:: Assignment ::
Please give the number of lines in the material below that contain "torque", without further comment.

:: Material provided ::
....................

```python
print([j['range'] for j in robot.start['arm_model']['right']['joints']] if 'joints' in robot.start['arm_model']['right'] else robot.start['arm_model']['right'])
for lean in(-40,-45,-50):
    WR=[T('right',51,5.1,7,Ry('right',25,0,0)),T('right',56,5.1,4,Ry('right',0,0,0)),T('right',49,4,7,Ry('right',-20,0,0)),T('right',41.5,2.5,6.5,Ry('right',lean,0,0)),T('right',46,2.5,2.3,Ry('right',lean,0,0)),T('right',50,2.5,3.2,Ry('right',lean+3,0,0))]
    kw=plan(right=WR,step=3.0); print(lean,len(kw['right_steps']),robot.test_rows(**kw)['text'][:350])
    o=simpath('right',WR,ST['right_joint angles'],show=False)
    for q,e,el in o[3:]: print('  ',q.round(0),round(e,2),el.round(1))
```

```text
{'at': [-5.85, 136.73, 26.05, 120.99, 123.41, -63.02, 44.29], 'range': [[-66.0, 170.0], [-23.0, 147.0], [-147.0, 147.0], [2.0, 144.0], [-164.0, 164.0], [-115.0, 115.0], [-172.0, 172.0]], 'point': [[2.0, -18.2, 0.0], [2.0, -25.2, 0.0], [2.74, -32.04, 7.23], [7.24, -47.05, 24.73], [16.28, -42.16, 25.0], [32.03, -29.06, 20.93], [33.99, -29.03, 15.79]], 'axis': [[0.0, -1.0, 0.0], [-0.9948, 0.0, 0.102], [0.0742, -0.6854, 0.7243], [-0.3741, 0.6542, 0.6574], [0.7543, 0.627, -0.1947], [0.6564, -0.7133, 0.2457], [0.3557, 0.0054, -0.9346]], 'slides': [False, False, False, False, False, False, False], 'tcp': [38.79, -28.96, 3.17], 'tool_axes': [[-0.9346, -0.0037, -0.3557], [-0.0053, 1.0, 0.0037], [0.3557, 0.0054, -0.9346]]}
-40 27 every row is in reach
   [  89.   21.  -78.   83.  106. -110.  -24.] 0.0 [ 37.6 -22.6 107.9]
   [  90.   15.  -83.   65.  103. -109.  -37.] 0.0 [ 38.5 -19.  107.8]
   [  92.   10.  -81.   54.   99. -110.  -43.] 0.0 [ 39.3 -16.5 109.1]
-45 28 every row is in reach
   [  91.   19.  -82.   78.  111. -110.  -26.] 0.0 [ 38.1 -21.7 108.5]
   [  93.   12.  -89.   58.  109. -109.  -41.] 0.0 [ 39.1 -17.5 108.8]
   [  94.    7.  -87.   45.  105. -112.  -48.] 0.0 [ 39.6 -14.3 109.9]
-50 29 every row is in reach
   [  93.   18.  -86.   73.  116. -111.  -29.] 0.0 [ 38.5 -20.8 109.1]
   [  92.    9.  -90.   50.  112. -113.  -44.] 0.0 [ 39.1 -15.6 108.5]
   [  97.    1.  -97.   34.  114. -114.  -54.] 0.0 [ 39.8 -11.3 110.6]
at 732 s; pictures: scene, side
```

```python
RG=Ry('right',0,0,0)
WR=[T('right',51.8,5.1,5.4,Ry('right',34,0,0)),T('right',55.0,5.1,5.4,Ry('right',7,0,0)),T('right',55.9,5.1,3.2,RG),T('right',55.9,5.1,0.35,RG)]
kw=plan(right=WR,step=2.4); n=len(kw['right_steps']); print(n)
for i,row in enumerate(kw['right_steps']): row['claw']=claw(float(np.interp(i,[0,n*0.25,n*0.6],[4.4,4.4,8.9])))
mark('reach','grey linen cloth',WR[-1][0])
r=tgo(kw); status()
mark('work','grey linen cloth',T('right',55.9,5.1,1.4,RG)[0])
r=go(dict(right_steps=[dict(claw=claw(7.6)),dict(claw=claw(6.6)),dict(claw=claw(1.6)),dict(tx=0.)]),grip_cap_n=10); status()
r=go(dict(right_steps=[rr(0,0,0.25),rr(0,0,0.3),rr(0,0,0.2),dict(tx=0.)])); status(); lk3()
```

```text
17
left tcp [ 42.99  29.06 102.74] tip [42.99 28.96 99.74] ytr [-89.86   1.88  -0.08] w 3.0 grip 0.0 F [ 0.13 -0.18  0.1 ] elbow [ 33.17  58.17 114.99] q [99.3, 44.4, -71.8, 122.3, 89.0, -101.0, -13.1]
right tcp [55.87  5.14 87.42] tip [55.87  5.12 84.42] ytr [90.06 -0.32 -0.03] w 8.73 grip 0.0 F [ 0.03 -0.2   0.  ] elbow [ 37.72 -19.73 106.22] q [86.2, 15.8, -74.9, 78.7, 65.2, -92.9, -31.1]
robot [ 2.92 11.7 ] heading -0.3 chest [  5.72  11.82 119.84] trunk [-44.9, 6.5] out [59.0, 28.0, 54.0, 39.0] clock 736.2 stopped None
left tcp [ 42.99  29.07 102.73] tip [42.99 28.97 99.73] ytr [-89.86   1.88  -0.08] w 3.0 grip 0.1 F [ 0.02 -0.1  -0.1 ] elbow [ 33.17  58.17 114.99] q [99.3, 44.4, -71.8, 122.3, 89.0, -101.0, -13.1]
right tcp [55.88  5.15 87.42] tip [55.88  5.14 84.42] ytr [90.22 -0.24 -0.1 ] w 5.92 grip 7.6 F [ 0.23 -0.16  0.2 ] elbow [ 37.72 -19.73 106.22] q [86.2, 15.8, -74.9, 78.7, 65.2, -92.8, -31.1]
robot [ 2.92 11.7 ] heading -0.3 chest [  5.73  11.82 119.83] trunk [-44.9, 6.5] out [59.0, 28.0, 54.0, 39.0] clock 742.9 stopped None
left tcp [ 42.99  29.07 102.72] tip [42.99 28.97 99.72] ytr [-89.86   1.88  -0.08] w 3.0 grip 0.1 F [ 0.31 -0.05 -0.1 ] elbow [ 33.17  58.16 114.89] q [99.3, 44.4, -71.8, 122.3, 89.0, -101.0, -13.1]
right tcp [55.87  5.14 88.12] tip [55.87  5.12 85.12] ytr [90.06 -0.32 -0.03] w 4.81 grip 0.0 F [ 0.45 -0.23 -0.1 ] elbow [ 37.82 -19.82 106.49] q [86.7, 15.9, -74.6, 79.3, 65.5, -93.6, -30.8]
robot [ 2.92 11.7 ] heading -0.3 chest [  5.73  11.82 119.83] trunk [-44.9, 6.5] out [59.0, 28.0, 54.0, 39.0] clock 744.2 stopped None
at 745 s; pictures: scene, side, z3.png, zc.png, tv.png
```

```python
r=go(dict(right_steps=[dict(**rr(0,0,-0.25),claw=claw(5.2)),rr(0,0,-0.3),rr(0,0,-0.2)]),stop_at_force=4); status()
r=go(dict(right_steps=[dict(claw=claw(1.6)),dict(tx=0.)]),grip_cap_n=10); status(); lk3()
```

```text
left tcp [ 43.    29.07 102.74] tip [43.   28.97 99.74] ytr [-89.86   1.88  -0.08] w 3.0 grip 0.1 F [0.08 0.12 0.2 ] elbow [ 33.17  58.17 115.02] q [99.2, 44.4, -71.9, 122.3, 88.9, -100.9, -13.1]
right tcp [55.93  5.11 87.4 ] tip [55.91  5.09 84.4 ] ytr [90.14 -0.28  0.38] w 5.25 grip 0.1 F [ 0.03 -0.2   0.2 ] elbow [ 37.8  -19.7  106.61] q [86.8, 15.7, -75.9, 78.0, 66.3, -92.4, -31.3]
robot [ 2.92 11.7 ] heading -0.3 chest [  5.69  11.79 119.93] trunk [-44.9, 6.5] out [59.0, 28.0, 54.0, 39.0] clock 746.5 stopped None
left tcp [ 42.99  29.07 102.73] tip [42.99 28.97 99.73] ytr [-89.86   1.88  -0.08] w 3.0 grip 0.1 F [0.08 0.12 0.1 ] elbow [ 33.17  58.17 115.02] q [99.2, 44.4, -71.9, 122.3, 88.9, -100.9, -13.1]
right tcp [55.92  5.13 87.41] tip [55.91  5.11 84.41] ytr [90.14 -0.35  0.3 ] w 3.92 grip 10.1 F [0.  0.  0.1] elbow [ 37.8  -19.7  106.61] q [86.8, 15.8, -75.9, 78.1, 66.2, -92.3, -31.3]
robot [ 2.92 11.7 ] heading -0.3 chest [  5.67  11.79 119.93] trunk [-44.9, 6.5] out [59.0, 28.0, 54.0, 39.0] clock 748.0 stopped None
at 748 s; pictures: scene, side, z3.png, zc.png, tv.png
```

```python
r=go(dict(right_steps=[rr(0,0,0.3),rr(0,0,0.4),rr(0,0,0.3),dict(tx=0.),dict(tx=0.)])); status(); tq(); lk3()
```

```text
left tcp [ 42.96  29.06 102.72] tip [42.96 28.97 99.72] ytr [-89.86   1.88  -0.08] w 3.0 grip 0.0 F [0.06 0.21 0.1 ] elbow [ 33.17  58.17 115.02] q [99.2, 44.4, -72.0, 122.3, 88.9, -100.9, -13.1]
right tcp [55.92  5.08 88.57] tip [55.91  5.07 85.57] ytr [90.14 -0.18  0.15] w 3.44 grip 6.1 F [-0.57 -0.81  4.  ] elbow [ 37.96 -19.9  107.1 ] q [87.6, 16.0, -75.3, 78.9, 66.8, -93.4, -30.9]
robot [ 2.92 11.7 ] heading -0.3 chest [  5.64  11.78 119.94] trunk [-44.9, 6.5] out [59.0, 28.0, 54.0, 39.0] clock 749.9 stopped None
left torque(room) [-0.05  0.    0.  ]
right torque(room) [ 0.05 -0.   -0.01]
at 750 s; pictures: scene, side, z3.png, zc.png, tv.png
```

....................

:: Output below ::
2